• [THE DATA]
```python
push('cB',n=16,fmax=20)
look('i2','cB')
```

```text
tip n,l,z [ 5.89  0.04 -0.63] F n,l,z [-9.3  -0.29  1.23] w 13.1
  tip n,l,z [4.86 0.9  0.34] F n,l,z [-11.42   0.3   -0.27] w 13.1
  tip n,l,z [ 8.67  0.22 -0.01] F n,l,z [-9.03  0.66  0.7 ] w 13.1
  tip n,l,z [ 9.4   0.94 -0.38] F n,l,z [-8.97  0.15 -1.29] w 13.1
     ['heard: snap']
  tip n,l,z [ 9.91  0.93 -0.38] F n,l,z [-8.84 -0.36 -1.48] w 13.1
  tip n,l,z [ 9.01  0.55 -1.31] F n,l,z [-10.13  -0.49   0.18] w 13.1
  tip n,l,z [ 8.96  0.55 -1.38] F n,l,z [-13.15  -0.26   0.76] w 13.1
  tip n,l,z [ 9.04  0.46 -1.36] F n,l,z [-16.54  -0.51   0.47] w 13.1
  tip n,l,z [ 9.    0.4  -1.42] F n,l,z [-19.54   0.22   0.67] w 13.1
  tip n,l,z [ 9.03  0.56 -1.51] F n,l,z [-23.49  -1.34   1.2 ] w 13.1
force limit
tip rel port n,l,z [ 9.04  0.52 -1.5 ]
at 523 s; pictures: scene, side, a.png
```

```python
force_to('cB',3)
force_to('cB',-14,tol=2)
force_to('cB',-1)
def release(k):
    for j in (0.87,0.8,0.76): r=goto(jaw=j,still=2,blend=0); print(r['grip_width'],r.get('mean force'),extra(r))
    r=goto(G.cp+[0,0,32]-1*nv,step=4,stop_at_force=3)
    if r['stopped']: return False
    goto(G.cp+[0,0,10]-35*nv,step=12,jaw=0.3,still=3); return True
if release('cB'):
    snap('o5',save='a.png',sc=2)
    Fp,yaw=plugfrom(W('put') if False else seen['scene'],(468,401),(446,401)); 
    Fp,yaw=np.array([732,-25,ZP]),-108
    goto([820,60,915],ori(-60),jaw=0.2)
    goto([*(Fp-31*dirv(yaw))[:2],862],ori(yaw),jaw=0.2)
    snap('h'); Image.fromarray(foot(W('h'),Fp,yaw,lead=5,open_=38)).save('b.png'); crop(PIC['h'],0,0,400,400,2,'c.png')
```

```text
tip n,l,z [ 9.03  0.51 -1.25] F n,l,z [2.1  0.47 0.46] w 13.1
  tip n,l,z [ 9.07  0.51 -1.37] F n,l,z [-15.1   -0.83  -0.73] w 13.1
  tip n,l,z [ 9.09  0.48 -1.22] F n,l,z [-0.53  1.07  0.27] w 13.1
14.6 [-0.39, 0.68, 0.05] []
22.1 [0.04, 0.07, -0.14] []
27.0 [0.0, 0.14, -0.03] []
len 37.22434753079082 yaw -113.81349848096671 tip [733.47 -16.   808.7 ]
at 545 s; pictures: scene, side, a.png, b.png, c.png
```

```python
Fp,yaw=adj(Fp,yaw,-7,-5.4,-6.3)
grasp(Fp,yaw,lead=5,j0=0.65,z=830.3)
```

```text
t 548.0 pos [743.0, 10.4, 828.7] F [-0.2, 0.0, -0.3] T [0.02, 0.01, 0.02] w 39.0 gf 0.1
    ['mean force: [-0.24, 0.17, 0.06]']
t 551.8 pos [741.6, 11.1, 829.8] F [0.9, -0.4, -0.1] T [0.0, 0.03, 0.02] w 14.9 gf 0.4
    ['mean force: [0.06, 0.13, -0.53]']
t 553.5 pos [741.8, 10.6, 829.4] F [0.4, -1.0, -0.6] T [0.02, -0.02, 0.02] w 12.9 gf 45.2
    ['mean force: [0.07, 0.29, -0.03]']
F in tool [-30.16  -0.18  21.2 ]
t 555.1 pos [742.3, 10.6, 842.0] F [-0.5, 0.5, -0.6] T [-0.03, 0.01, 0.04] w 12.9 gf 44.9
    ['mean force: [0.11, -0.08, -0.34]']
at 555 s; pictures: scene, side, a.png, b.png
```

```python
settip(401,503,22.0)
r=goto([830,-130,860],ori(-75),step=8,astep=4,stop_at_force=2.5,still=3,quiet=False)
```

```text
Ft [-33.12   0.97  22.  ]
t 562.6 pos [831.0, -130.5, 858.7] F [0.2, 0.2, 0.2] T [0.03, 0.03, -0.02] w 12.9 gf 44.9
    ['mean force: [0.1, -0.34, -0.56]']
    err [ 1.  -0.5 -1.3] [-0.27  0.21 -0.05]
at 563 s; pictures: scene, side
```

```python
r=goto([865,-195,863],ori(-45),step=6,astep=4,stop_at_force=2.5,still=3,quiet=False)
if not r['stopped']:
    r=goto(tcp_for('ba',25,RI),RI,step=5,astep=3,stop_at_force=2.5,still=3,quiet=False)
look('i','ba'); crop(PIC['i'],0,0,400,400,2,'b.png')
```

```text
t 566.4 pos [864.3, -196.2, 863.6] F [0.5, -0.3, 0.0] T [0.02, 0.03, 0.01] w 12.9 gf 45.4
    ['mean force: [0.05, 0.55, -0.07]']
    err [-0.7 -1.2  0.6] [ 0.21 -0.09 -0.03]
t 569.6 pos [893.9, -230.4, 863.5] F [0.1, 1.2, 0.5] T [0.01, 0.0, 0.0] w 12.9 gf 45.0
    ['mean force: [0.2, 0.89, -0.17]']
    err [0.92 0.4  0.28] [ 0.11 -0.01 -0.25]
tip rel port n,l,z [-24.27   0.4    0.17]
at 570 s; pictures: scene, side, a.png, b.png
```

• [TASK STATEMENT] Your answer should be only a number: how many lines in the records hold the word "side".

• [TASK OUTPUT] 5